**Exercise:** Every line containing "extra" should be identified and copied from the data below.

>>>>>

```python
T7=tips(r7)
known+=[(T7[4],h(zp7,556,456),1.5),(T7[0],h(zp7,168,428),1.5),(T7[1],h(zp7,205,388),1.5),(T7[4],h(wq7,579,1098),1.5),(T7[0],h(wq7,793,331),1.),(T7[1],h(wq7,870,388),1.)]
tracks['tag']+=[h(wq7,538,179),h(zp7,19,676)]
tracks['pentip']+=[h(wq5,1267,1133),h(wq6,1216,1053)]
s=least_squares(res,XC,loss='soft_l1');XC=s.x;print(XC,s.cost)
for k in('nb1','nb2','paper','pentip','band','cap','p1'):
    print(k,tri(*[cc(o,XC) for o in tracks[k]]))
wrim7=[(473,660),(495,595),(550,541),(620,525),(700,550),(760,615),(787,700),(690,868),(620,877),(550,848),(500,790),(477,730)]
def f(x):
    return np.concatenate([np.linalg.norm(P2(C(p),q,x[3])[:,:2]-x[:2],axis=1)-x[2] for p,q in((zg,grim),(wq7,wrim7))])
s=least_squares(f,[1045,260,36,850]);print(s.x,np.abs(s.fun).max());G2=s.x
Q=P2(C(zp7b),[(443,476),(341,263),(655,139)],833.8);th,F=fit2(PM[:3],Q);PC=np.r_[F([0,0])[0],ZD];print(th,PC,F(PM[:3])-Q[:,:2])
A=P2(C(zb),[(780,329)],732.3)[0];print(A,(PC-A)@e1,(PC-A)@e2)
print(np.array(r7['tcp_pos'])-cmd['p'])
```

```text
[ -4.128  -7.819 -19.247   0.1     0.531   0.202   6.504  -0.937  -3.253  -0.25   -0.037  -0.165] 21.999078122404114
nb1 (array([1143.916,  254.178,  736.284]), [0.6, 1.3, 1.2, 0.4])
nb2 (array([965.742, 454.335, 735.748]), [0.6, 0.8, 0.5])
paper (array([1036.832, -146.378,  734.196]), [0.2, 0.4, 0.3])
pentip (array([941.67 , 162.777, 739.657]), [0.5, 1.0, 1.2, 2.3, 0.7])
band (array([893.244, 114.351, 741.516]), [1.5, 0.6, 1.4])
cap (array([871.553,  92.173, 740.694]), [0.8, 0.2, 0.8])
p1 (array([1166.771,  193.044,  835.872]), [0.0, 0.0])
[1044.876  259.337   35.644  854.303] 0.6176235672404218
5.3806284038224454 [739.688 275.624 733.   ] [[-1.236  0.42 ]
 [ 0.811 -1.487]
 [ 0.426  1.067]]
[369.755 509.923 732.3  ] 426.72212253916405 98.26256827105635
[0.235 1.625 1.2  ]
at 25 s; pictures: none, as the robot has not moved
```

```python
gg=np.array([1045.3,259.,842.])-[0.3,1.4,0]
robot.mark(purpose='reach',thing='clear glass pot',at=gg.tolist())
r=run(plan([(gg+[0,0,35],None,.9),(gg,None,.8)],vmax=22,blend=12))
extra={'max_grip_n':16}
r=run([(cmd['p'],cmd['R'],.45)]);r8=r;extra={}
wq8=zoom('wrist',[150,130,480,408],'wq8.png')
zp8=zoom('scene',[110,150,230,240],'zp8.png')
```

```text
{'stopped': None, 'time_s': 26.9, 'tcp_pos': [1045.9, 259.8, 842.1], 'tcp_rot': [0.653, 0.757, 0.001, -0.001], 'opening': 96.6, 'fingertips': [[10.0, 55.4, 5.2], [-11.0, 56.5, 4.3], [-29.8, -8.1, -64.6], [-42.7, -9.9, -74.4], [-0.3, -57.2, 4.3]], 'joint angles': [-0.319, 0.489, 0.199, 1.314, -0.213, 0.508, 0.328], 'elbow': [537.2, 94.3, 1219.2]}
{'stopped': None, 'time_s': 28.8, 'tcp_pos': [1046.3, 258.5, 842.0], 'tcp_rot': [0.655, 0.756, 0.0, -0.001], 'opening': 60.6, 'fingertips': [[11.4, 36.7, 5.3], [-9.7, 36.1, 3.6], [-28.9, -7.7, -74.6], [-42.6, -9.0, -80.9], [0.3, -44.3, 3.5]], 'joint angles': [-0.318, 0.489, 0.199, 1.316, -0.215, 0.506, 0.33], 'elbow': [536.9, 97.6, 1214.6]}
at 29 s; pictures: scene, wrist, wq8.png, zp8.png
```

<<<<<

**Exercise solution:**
extra={'max_grip_n':16}
r=run([(cmd['p'],cmd['R'],.45)]);r8=r;extra={}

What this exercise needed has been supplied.